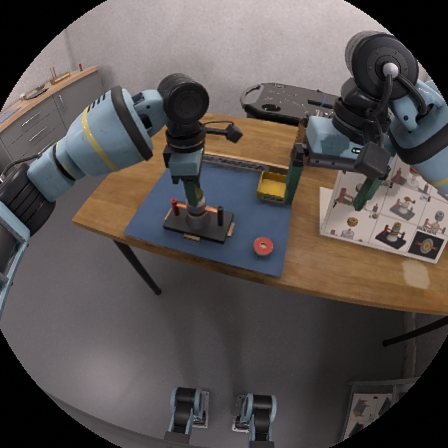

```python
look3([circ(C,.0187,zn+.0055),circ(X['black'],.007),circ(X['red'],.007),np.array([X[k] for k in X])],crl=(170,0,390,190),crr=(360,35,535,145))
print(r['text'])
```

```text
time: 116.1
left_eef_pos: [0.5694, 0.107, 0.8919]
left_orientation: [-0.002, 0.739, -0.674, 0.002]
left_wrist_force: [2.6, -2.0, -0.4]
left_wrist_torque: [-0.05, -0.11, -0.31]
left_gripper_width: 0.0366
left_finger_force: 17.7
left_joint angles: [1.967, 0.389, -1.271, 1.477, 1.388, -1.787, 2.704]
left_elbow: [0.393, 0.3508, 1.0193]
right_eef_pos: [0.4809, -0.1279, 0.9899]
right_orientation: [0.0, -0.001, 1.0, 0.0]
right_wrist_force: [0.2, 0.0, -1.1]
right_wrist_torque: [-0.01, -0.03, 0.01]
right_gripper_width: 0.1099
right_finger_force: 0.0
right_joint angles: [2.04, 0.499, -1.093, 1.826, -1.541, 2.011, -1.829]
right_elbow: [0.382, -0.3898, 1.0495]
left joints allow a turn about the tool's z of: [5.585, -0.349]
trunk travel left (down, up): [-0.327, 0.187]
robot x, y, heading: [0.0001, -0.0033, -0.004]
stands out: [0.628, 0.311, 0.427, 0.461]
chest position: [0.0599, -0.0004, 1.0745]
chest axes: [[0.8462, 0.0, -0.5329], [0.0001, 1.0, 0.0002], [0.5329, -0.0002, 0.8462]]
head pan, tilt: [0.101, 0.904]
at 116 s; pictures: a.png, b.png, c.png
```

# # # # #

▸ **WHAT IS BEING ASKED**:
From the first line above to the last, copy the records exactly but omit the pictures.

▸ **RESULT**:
```python
look3([circ(C,.0187,zn+.0055),circ(X['black'],.007),circ(X['red'],.007),np.array([X[k] for k in X])],crl=(170,0,390,190),crr=(360,35,535,145))
print(r['text'])
```

```text
time: 116.1
left_eef_pos: [0.5694, 0.107, 0.8919]
left_orientation: [-0.002, 0.739, -0.674, 0.002]
left_wrist_force: [2.6, -2.0, -0.4]
left_wrist_torque: [-0.05, -0.11, -0.31]
left_gripper_width: 0.0366
left_finger_force: 17.7
left_joint angles: [1.967, 0.389, -1.271, 1.477, 1.388, -1.787, 2.704]
left_elbow: [0.393, 0.3508, 1.0193]
right_eef_pos: [0.4809, -0.1279, 0.9899]
right_orientation: [0.0, -0.001, 1.0, 0.0]
right_wrist_force: [0.2, 0.0, -1.1]
right_wrist_torque: [-0.01, -0.03, 0.01]
right_gripper_width: 0.1099
right_finger_force: 0.0
right_joint angles: [2.04, 0.499, -1.093, 1.826, -1.541, 2.011, -1.829]
right_elbow: [0.382, -0.3898, 1.0495]
left joints allow a turn about the tool's z of: [5.585, -0.349]
trunk travel left (down, up): [-0.327, 0.187]
robot x, y, heading: [0.0001, -0.0033, -0.004]
stands out: [0.628, 0.311, 0.427, 0.461]
chest position: [0.0599, -0.0004, 1.0745]
chest axes: [[0.8462, 0.0, -0.5329], [0.0001, 1.0, 0.0002], [0.5329, -0.0002, 0.8462]]
head pan, tilt: [0.101, 0.904]
at 116 s; pictures: a.png, b.png, c.png
```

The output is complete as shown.